Neben diesen gegenseitigen Affinitäten in der Rhetorik und auf dem diplomatischen Parkett beleuchtet der Artikel zudem die Art und Weise, wie Russland ganz konkret versucht, in Afrika Einfluss zu gewinnen. Hier helfe dem Kreml die Beschaffenheit der eigenen Politik. Diese sei in hohem Maße von Personalisierung, Netzwerkstrukturen und individuellen Akteuren dominiert, die direkten Zugang zum obersten Patron Putin haben. Es handele sich um einen patronalen bzw. patrimonialen Modus von Politik. Dieser ähnele dem Patrimonialismus afrikanischer Gesellschaften, was es Russland erlaube, gezielt Kontakte mit wichtigen staatlichen, sub-staatlichen und gesellschaften Akteuren zu knüpfen. Ein praktisches Beispiel hierfür ist das Vorgehen der russischen Söldnergruppe Wagner in der Zentralafrikanischen Republik. Wagner-Führer Jewgeni Prigoschin gehört zum engen Zirkel Putins und weiß somit ein hochgradig personalistisches Umfeld zu manövrieren – eine Fähigkeit, die ihm bei seinen wirtschaftlichen und Militär-Geschäften in Afrika hilfreiche Dienste erweist.

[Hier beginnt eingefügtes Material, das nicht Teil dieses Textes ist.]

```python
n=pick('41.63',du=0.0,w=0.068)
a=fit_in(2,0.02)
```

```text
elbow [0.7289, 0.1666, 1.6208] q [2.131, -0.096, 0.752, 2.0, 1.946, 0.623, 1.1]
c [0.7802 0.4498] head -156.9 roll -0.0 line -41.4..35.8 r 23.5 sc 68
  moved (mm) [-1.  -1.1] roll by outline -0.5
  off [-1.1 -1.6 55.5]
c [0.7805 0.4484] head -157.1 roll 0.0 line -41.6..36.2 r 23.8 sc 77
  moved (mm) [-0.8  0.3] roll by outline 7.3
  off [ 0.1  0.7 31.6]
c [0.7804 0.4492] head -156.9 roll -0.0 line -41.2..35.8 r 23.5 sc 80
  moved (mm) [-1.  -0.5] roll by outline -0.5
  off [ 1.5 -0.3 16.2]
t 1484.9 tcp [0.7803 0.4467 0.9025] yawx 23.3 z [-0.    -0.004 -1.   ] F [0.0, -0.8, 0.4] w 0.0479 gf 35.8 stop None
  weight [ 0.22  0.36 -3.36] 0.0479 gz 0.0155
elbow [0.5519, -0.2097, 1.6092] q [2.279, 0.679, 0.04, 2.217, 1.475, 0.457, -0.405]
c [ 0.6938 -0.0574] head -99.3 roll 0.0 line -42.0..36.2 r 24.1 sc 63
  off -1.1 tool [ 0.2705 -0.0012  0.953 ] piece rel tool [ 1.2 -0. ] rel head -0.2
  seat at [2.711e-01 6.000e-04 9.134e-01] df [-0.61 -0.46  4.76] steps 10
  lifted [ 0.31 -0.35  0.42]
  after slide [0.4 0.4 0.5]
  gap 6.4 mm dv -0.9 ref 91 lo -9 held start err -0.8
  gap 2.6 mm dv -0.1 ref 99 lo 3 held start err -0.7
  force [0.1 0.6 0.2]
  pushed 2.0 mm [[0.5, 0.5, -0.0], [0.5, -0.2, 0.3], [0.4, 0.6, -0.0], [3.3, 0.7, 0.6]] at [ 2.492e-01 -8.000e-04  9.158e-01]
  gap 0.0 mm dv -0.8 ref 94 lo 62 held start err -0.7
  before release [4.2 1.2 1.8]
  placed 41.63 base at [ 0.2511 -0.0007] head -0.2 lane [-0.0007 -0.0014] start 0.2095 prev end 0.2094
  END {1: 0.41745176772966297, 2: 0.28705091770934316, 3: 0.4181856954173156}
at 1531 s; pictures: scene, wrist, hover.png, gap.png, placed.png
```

Ideologische Gemeinsamkeiten und geteilte Praktiken personalistischer Herrschaft sind allerdings nicht die einzigen Ursachen für Russlands erfolgreiche „Rückkehr“ nach Afrika seit den 2010er Jahren. Duursma und Masuhr verweisen hier auf den opportunistischen Charakter des russischen Engagements. Im Unterschied zur Sowjetunion sei die Afrikapolitik des Kreml im 21. Jahrhundert weit weniger strategisch und dadurch zuweilen flexibler. Sie schaffe es oft, gezielt bestehende Möglichkeiten zu nutzen, etwa vereinzelte Rohstoff- und Waffengeschäfte zu schließen, um den einmal erreichten Einfluss zu konsolidieren.
Zusammengenommen erlauben die drei von den Autoren identifizierten Faktoren ein differenziertes Bild auf Russlands Beziehungen nach Afrika. Zwar seien das Ausmaß und die Konsequenzen der russischen Afrikapolitik geringer als die anderer großer Akteure wie der USA, der EU oder Chinas. Gleichzeitig erlaube die historische Erfahrung mit der Politik der Sowjetunion auf dem afrikanischen Kontinent, dass Russland „über seiner Gewichtsklasse boxen könne“, wie Duursma und Masuhr es formulieren. Trotz fehlender Machtmittel und den Problemen mit der eigenen personalistischen Herrschaft entsteht somit der Eindruck, Russland kehre als globaler Akteur auf die Weltbühne zurück.
Die Staaten Afrikas wiederum wissen ihrerseits das russische Streben nach dem globalen Großmachtstatus zu nutzen: Die Andeutung von Kooperationsbereitschaft mit Russland erlaubt es beispielsweise, Konzessionen westlicher Staaten zu erreichen, die aus sicherheitspolitischen Gründen eine Etablierung Russlands in Afrika unterbinden wollen.